Classes will be held in the second semester (February-March).
Readings/Bibliography
1.Literary texts:
Denis Diderot, Jacques il fatalista e il suo padrone (1796), Rizzoli
Honoré de Balzac, La musa del dipartimento (1843), Marsilio
Lewis Carroll, Alice nel paese delle meraviglie (1865), ed. illustrata, Rizzoli
William Faulkner, L’urlo e il furore (1929), Einaudi
2. Critical texts:
A. Books
W.J.T. Mitchell, Pictorial Turn. Saggi di cultura visuale, :duepunti edizioni o Raffaele Cortina
Michel Melot, Libro, edizioni Sylvestre Bonnard
Gérard Genette, Soglie, Einaudi (solo la parte sul peritesto, pp. 3-336)
B. Essays and articles
Nicholas Dames, “In Which an Object Is Proposed for Analysis”, in Id, The Chapter. A Segmented History from Antiquity to the Twentieth-First Century, Princeton University Press, pp. 11-44 (gli studenti che non leggono l’inglese sono pregati di contattare la prof. Meneghelli)
Roland Barthes, “Letteratura e discontinuità”, in Id. Saggi critici, Einaudi, pp. 170-183.
Donata Meneghelli, “William Faulkner: calendari, orologi e altri disperati tentativi di dominare il tempo”, in Impossibilia, ottobre 2012, pp. 262-276.
Giuseppe Carrara, “L’illustrazione. Un problema di teoria letteraria”, in Letteratura e letterature, 15, 2021, pp. 129-147.
(i saggi e singoli capitoli saranno messi a disposizione degli studenti dalla prof. Meneghelli tramite Virtuale)
Teaching methods
This 30 hours course is based on the reading, analysis and discussion of literary and non-literary texts. During the lectures, students will be invited to take an active part, with questions and insights.
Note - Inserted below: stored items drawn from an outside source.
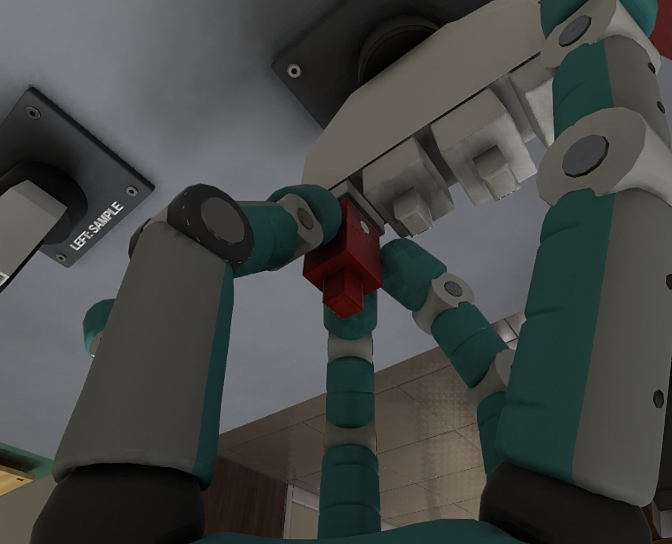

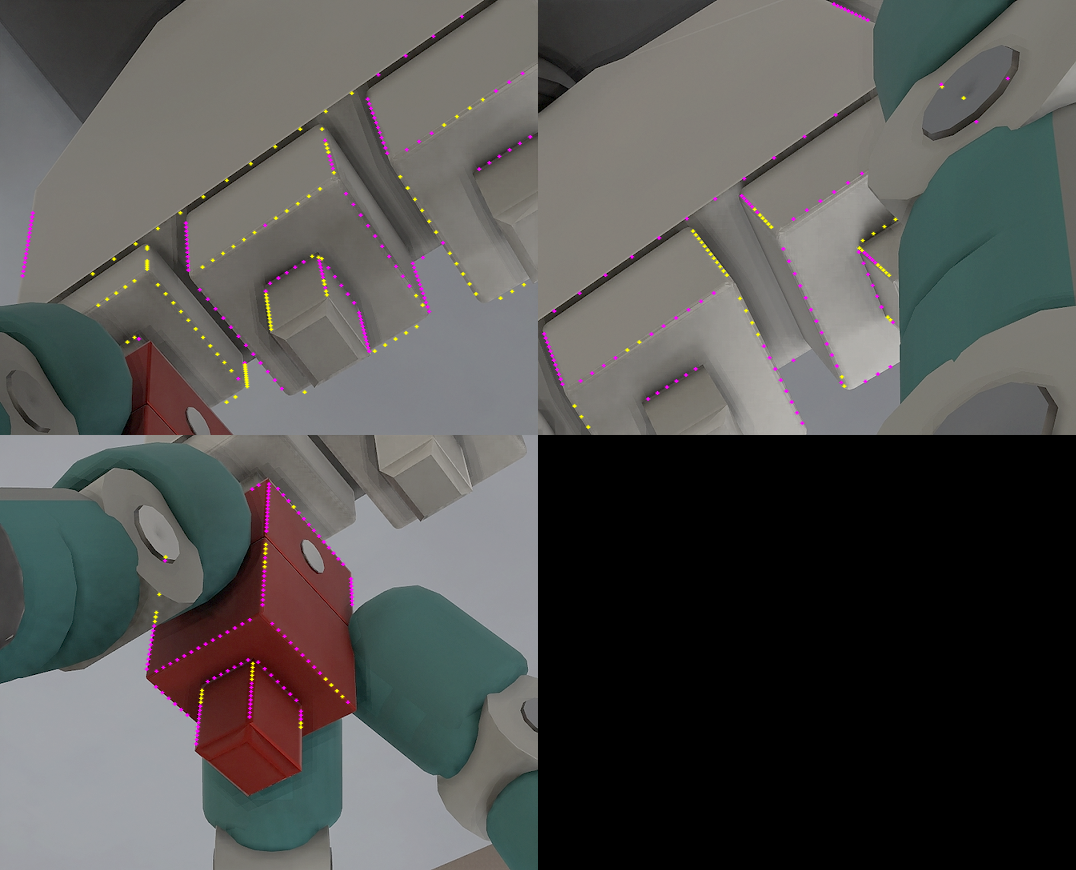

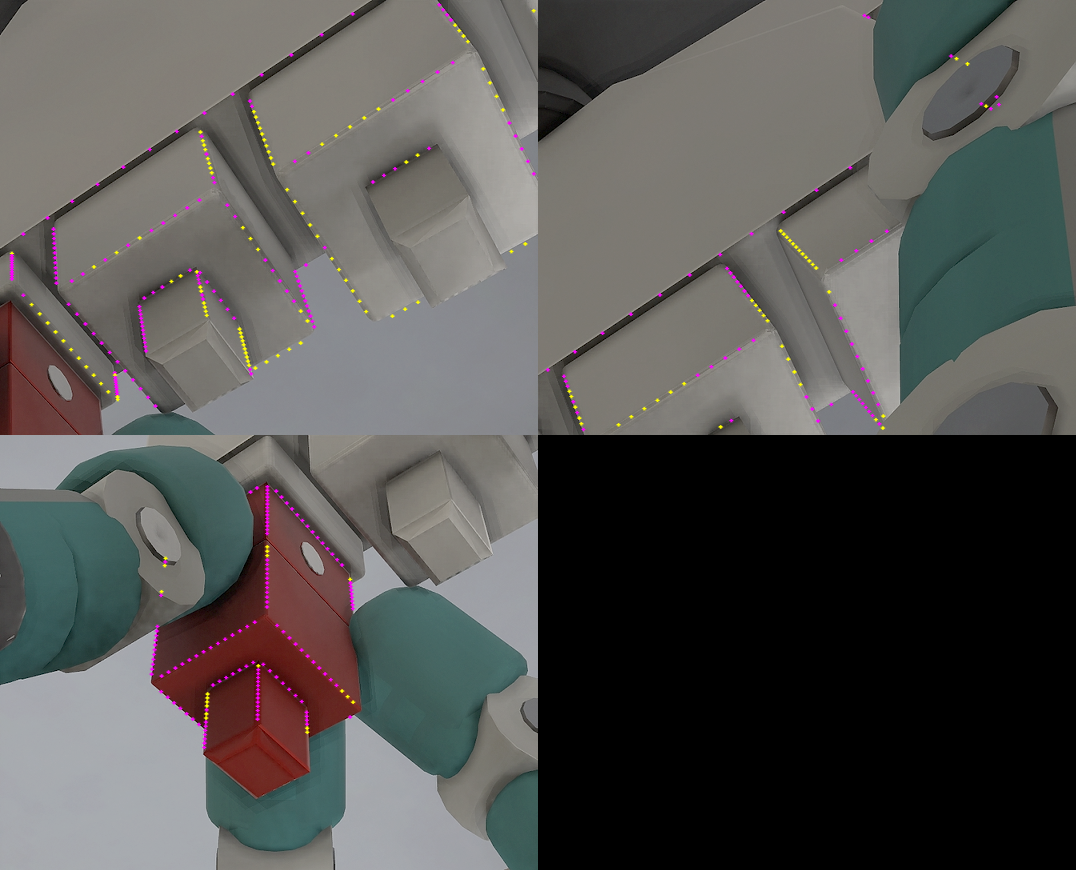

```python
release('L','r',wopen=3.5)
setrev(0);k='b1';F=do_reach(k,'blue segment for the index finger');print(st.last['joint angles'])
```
Further downloadable materials in support of the lessons such as digital images, power point presentations and readings will be uploaded on the Moodle Unibo Virtuale [https://virtuale.unibo.it] during the course.
Assessment methods
The abilities acquired during the course will be evaluated through an oral test aimed at ascertaining a deep knowledge of all the topics covered during the course. The oral test consists in an interview aimed at evaluating the students' critical and methodological skills. Students will be invited to discuss the texts in the reading list and comment on them. Therefore students must demonstrate an appropriate knowledge of the recommended reading list.
Students who are able to demonstrate a wide and systematic understanding of the issues covered during the course, to tackle them critically, and who master the critical jargon of the discipline will be given a mark of excellence. Students who demonstrate a mere mnemonic knowledge of the subject together with a more superficial analytical ability to synthesize, a correct command of the critical jargon but not always appropriate, will be given a ‘fair' mark. A superficial knowledge and understanding of the course topics, a scarce analytical and expressive ability will be rewarded with a pass mark or just above a pass mark. Students who demonstrate gaps in their knowledge of the main topics, inappropriate language skills, lack of familiarity with the syllabus reading list will not be given a pass mark.